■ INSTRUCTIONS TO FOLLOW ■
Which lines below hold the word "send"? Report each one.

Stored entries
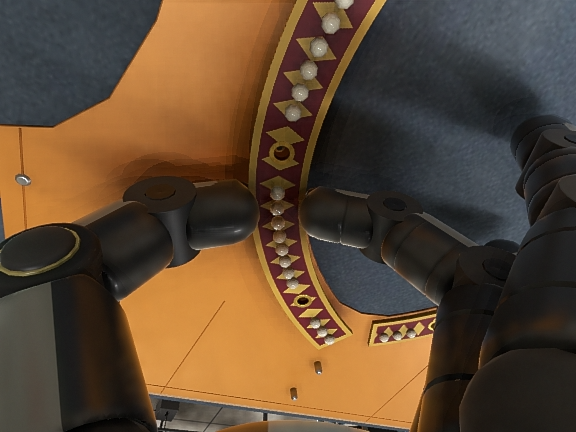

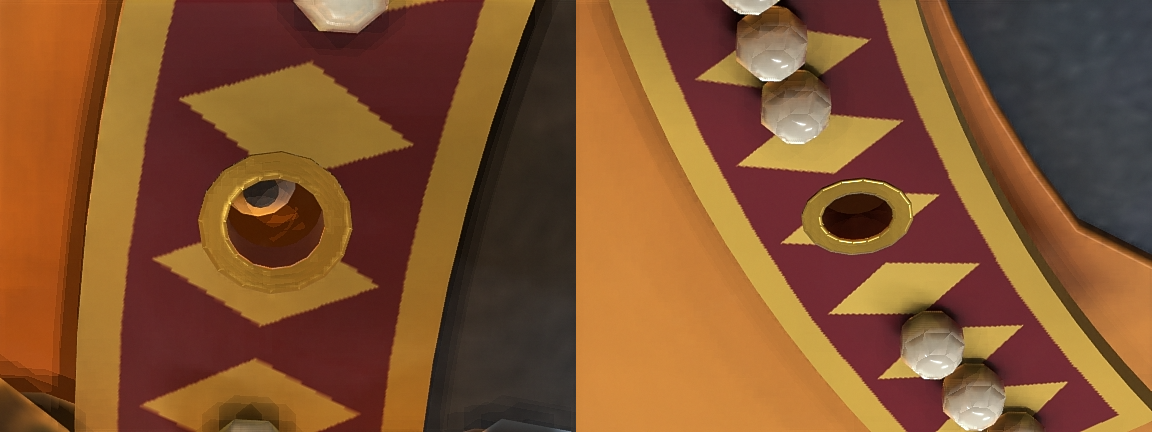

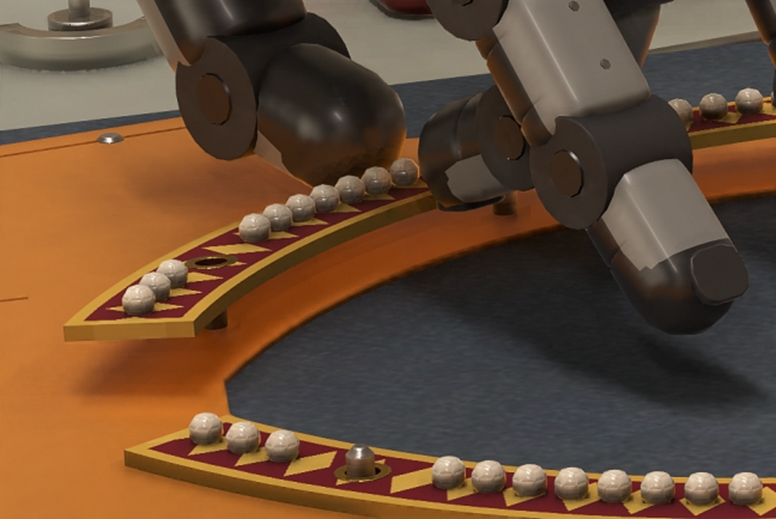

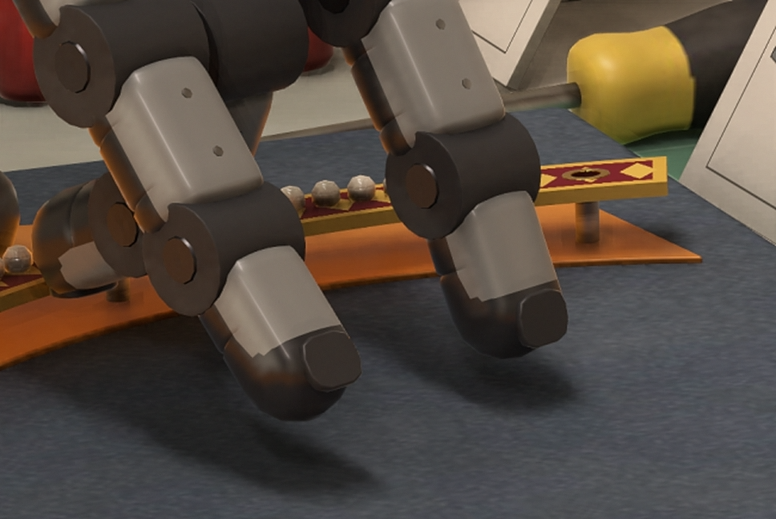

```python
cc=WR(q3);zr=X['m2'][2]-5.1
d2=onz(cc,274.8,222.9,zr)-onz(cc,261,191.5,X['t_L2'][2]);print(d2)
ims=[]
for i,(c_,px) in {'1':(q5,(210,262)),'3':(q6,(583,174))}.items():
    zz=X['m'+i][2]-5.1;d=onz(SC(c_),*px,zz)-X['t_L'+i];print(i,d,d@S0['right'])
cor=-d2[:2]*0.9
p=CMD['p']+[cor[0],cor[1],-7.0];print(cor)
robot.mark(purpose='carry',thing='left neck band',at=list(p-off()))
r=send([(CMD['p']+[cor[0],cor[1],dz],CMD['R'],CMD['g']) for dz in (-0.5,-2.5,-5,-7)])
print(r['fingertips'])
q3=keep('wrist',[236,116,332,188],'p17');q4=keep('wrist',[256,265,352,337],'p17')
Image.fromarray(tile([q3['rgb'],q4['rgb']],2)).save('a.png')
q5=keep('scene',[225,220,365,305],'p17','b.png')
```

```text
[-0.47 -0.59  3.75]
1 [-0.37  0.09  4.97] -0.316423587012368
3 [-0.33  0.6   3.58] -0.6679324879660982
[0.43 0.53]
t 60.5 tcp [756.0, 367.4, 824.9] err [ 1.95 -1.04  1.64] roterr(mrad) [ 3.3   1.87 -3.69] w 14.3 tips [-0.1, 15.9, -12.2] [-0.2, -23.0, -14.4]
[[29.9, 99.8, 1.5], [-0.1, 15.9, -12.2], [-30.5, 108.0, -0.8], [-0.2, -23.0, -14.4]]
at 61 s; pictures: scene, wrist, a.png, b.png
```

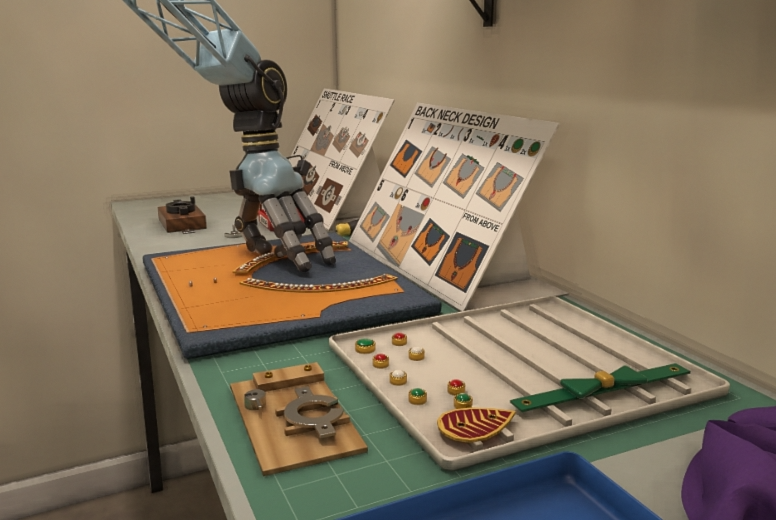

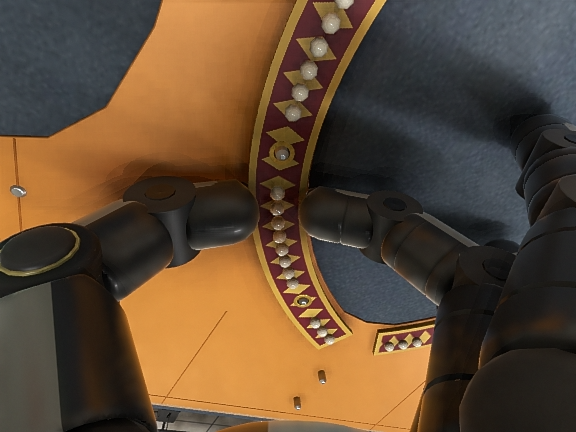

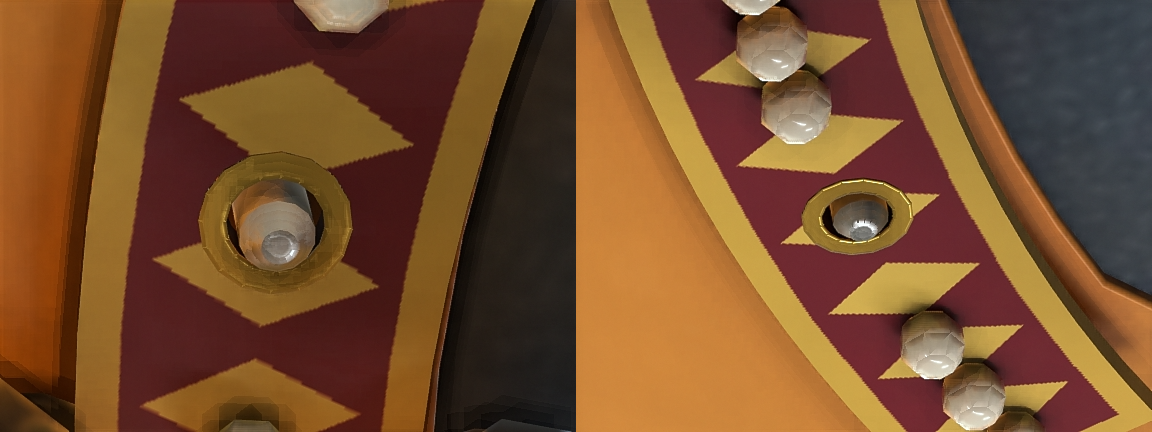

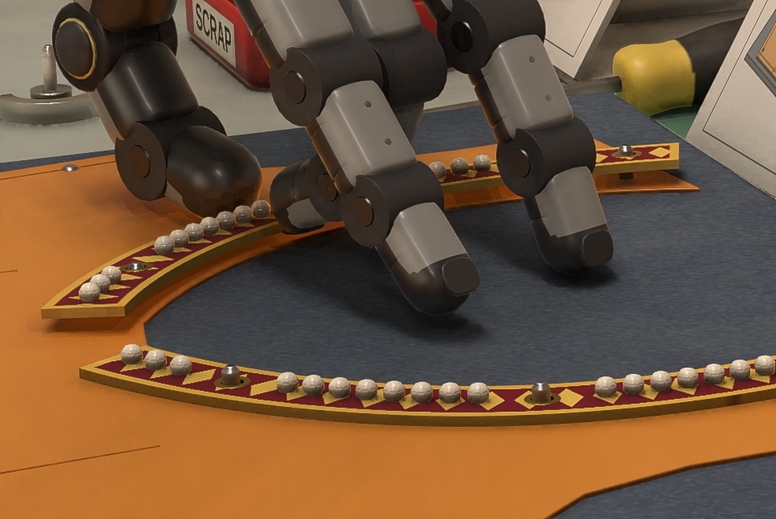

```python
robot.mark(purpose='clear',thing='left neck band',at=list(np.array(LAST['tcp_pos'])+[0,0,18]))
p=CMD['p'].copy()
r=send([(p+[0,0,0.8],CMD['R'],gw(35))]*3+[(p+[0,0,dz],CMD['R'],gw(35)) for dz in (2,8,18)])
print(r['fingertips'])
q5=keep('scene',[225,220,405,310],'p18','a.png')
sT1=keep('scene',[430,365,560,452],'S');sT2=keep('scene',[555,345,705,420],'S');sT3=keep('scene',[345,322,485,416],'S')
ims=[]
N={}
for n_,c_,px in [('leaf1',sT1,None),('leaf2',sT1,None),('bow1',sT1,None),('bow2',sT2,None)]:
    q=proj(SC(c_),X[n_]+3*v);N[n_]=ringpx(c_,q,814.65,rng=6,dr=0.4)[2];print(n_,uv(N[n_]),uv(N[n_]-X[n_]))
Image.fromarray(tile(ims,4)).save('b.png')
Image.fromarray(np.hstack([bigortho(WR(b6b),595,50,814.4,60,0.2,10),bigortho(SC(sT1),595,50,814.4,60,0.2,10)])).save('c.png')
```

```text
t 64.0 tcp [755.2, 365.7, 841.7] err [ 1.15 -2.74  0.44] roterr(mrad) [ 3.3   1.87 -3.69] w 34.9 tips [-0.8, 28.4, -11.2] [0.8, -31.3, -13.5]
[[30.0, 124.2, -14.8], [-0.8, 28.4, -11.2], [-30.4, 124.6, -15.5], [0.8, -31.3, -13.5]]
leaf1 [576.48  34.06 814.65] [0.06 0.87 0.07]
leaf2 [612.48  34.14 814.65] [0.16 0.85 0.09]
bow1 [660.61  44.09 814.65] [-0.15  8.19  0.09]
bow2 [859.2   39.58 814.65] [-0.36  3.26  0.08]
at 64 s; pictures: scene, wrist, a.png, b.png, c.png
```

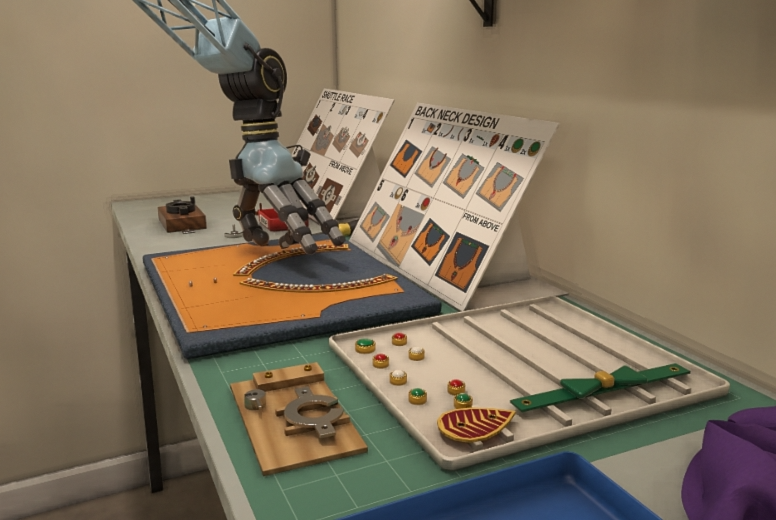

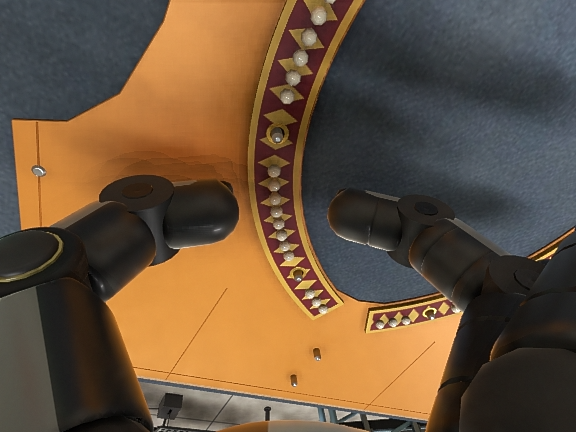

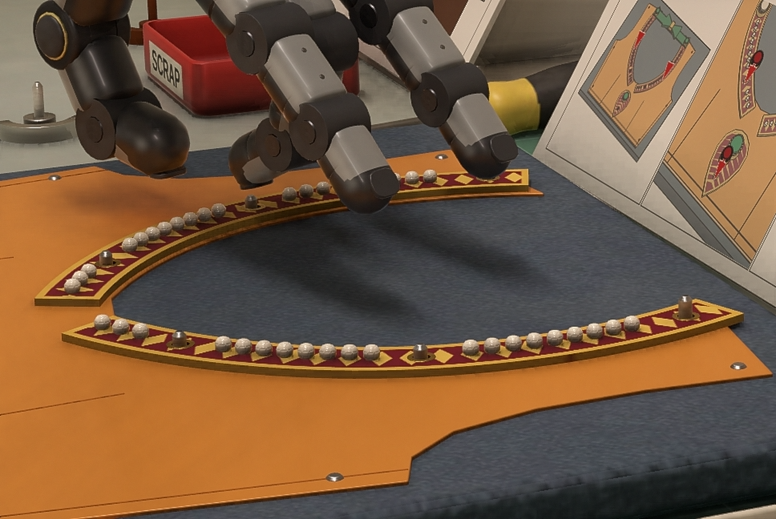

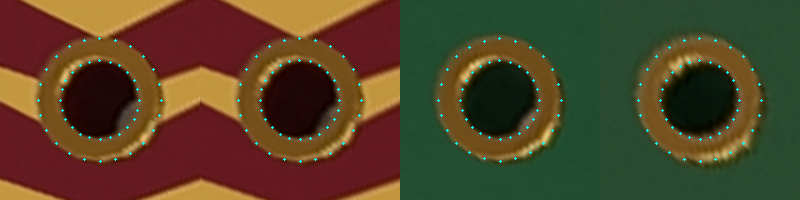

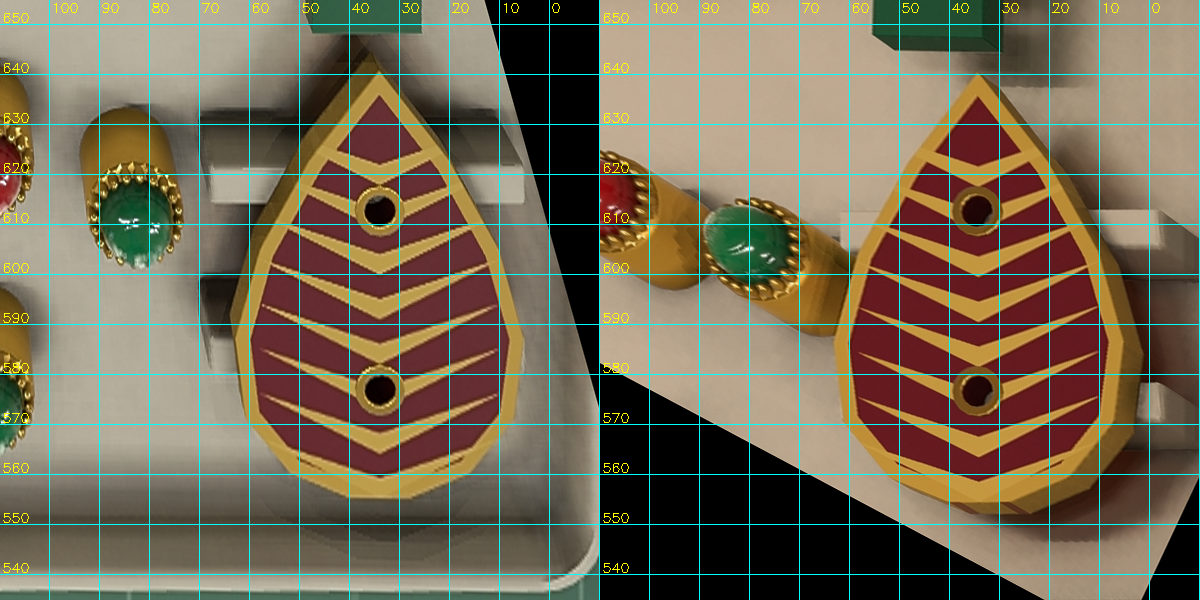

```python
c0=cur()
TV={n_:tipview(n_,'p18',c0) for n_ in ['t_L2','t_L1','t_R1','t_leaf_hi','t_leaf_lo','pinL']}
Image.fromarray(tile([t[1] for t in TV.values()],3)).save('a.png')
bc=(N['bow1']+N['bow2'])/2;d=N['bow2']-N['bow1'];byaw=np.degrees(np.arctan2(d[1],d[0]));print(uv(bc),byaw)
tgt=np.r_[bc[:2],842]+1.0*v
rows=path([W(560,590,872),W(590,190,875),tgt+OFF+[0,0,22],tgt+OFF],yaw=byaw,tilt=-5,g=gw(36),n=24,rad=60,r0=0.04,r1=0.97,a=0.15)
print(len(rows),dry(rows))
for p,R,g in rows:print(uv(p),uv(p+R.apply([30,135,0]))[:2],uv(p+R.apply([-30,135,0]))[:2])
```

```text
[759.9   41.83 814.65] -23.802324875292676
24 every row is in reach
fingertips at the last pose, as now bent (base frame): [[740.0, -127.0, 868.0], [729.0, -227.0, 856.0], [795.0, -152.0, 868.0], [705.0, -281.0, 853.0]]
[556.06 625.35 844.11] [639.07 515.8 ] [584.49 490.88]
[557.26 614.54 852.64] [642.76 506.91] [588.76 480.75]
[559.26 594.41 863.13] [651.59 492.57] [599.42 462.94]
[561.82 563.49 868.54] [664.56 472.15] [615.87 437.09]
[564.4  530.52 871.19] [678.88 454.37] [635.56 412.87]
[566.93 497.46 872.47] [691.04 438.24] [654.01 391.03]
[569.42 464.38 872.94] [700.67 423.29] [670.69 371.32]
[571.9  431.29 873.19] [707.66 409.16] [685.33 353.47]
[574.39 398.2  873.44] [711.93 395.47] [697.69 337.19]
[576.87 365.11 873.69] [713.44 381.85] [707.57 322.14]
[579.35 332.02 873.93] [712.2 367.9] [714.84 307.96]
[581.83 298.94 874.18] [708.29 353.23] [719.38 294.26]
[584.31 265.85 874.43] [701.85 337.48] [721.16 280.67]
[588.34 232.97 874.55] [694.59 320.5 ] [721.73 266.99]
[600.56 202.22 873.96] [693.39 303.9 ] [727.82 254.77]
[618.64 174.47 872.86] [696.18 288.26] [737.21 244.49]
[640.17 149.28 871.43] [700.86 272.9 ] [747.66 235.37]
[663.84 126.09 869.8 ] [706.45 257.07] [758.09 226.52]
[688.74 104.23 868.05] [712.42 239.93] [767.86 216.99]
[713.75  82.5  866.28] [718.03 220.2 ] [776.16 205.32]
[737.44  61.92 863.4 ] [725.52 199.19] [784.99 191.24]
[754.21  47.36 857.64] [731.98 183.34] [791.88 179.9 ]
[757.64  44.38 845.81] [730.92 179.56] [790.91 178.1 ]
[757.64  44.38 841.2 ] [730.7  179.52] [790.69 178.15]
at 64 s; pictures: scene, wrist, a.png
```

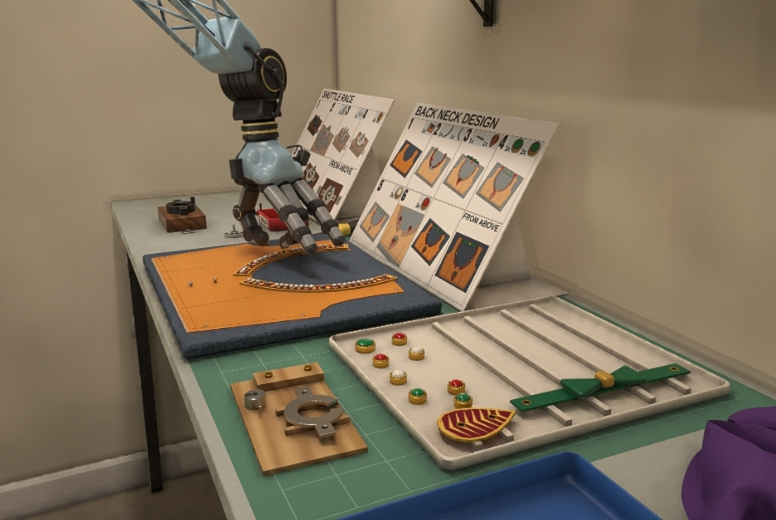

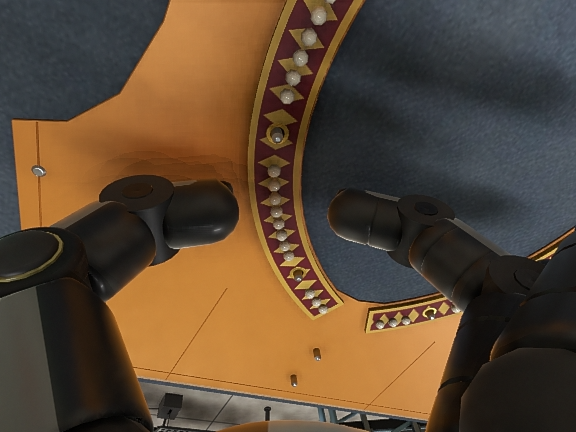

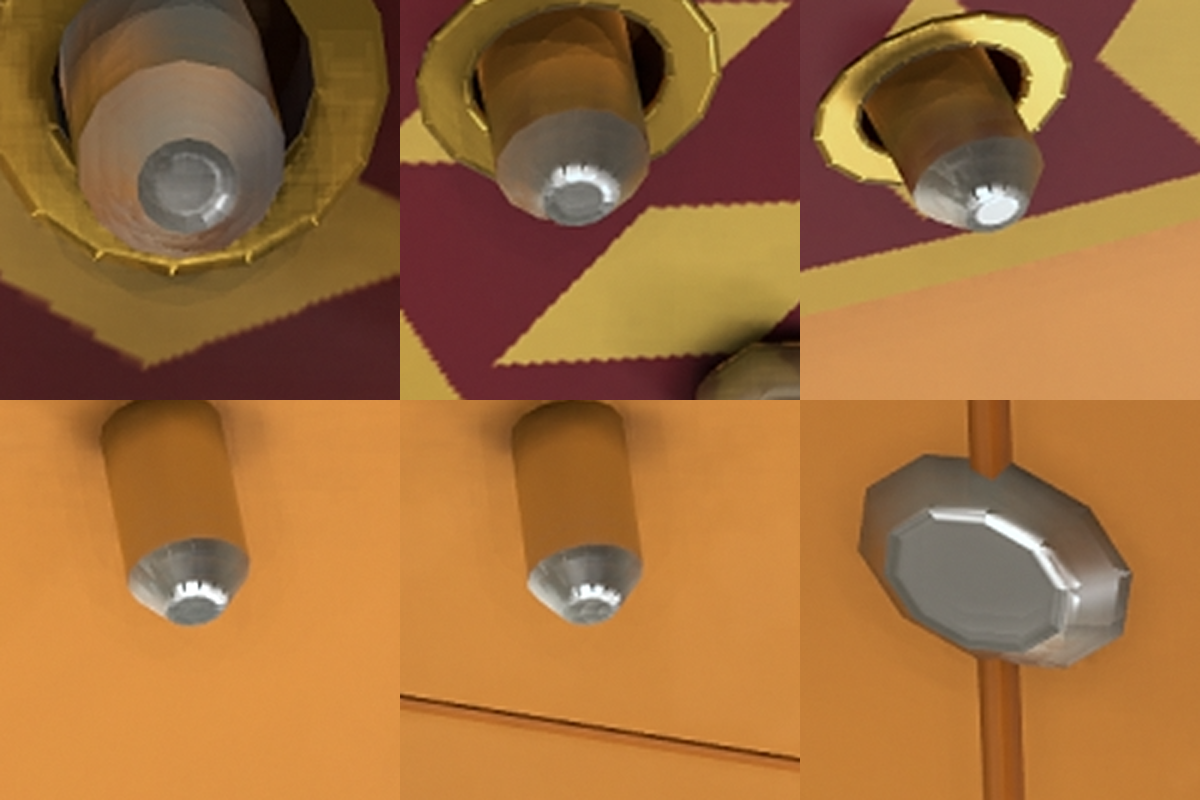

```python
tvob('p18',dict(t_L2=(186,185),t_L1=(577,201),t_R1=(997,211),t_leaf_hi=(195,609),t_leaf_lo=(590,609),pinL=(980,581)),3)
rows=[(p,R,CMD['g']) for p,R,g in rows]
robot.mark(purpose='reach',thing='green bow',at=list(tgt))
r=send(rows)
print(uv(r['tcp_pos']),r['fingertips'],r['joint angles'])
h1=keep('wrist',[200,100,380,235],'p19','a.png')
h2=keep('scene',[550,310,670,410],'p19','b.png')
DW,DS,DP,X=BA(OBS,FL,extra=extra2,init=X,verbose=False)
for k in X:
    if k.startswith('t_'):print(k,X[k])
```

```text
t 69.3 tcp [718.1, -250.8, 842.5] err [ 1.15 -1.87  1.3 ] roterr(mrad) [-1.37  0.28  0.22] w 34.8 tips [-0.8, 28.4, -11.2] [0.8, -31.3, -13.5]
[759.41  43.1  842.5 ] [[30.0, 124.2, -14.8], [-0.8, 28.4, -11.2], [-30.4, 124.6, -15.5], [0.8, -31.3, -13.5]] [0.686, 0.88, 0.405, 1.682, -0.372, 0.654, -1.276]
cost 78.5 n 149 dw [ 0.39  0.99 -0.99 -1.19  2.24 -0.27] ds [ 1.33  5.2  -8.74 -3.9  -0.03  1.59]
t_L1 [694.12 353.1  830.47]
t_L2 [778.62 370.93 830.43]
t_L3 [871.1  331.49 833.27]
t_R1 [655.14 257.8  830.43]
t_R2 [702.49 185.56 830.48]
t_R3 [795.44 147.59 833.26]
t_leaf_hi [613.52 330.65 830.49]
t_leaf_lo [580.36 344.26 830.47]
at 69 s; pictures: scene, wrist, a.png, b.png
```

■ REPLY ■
r=send([(CMD['p']+[cor[0],cor[1],dz],CMD['R'],CMD['g']) for dz in (-0.5,-2.5,-5,-7)])
r=send([(p+[0,0,0.8],CMD['R'],gw(35))]*3+[(p+[0,0,dz],CMD['R'],gw(35)) for dz in (2,8,18)])
r=send(rows)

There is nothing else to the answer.